Until the mid-90s, the community in Nongtraw relied on locally produced grains, vegetables and tuber crops, including staples sweet potato, millet and cocoyams for consumption supplemented by plants and animals from the forest. “Millet is our rice,” points out Pascal Ranee of Nongtraw.
However, with the introduction of the Public Distribution System in the 1980s coupled with increasing incomes and market access, rice became ubiquitous in the diet and is now the most important food of the community, substituting millet and other grain crops like Job’s Tears.
“Food from the market has indeed become more important for the community’s diet as is the case in many parts of the world. Now, almost half of the diet comes from the market. It has benefits, especially during the lean season when crops are yet to be harvested, and there is a high dependence on forest food. The community has accepted the convenience of the market. The important point to remember, though, is that there are local substitutes available for the market-sourced food, but this is something which is not well recognized,” said Mawroh.
Parallelly, the cultivation of cash crops such as broom, allowed farmers to improve their economic status, the sign of which is the replacement of the thatched roof with that of tin. But farming broom led to the depletion of water resources and degradation of soil. The report also mentions that since 2016, the government has intervened in the Khasi community of Nongtraw, restricting jhum and requiring a written document from the government for land transactions within the community.
Much like the Khasis in Nongtraw, the Sauria Paharias of Jharkhand, a particularly vulnerable tribal group (PVTG), who practice Kurwa farming (a form of shifting agriculture in forests, along with farming in agricultural lands) have switched to growing rice in place of drought-resistant millets due to agricultural interventions which mainly focused on yields.

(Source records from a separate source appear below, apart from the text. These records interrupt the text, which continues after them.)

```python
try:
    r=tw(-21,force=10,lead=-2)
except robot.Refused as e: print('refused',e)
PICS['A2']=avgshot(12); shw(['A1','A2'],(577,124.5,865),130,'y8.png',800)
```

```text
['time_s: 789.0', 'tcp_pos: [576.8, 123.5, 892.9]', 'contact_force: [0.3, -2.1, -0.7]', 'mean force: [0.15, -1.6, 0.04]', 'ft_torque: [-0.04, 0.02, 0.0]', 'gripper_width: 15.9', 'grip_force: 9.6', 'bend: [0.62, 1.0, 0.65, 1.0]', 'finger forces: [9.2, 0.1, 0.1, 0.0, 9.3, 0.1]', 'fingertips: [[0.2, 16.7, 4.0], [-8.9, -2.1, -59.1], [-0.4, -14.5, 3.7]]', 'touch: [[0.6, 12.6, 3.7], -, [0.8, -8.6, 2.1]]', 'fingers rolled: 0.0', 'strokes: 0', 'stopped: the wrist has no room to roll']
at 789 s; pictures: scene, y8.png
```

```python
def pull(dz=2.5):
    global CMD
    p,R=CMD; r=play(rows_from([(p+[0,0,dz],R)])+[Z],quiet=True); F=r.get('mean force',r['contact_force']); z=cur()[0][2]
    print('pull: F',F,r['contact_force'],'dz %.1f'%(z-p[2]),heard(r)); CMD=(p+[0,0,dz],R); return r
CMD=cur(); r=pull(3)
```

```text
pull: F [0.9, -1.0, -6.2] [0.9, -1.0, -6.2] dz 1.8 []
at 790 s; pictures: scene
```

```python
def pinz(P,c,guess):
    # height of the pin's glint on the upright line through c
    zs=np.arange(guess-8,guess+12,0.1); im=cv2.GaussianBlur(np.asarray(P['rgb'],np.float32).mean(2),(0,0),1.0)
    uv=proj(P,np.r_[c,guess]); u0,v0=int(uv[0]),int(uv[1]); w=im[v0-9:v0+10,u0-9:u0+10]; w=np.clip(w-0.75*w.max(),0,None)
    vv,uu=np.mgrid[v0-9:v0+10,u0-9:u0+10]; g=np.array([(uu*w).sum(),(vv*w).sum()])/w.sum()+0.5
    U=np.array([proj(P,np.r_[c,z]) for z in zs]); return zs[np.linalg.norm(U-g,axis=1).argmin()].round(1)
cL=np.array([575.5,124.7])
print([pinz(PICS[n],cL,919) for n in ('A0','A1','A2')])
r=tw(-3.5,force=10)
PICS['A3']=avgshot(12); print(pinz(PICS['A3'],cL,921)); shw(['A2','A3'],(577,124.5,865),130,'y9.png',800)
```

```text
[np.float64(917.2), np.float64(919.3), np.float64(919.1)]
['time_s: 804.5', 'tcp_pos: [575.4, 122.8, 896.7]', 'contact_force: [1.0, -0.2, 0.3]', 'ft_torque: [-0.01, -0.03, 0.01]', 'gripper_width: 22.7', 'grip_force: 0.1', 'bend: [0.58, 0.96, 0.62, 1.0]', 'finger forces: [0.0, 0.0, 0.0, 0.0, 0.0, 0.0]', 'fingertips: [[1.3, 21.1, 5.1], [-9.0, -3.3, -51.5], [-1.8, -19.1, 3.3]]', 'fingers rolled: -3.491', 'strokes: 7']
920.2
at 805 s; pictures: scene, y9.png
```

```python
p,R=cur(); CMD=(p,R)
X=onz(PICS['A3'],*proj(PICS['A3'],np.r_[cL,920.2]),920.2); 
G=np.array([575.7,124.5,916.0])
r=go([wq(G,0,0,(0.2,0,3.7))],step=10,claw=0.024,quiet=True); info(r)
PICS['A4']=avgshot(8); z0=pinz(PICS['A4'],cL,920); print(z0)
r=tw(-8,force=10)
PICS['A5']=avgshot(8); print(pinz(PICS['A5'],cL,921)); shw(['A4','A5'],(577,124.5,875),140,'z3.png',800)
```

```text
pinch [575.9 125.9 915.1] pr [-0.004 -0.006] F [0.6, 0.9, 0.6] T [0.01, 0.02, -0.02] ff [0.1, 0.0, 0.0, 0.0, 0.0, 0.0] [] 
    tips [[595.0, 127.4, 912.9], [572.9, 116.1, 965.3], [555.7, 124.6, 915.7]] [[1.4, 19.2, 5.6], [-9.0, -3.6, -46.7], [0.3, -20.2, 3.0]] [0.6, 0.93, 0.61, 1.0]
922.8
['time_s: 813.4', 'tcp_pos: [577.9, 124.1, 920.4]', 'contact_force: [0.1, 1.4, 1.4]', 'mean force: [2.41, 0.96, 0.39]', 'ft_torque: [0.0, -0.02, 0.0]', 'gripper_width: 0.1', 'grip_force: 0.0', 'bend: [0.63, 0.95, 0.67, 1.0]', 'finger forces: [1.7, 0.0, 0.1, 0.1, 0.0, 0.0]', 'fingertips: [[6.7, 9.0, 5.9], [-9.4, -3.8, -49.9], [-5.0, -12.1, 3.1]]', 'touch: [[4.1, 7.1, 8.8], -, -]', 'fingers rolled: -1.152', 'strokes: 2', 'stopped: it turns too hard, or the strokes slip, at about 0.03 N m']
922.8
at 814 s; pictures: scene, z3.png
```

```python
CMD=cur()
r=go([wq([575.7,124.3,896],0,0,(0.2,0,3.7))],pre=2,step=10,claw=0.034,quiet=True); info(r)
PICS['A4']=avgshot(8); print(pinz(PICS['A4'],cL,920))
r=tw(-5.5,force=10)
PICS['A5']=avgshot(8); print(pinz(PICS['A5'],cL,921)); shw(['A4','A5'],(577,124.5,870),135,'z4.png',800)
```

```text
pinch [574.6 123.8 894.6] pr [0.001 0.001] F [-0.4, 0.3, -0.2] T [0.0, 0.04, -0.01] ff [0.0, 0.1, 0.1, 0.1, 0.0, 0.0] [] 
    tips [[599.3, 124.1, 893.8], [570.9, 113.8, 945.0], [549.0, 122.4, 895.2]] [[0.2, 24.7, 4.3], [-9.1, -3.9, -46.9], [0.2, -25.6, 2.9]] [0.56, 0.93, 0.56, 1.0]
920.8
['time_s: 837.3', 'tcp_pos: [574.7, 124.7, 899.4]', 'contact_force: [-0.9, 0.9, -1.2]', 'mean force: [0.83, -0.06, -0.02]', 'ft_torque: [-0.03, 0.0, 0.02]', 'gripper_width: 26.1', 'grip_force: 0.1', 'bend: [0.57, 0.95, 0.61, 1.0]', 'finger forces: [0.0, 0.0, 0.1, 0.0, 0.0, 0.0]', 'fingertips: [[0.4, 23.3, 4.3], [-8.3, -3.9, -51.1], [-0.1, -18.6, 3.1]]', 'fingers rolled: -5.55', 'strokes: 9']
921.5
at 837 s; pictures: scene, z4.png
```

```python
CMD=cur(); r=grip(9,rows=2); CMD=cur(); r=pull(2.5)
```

“Under the traditional system, they accessed natural food sources such as forests and waterbodies. Through their Indigenous knowledge that was acquired from experiential learning from ancestors, they understood these foods are edible and had certain properties and promoted them within their culture. They knew what to grow and where to grow them in accordance with the local climate,” Suparna Ghosh-Jerath explained.
These changes have also influenced the availability of Indigenous foods from natural vegetation, forests, and water bodies in the region. Flavorsome indigenous rice varieties (such as Bismunia and Dumarkani), which were consumed by the older generations, have now become almost non-existent or extinct. Millets like (Gundli or little millet), which were widespread earlier, have presently become virtually extinct, notes Ghosh-Jerath in a research that is supported by DBT/Wellcome Trust India Alliance Fellowship.
In Meghalaya, Mawroh and colleagues strive to include local agrobiodiversity in policies, particularly Neglected and Underutilised Species (NUS) in jhum cultivation that do not receive the deserved attention.
Another way is to support the establishment and functioning of community seed banks. An affordable certification system could help the community realise the value of its ecologically sustainable food production system, which is organic. Further, the National Education Policy 2020 has tremendous scope to mainstream traditional knowledge systems in formal education, Mawroh adds.
He says it is vital to steer the debate away from jhum destroying forests to jhum providing valuable ecosystem services due to its landscape management approach. “Gradually, as the body of research grows, we will be able to unravel more aspects of such traditional systems.”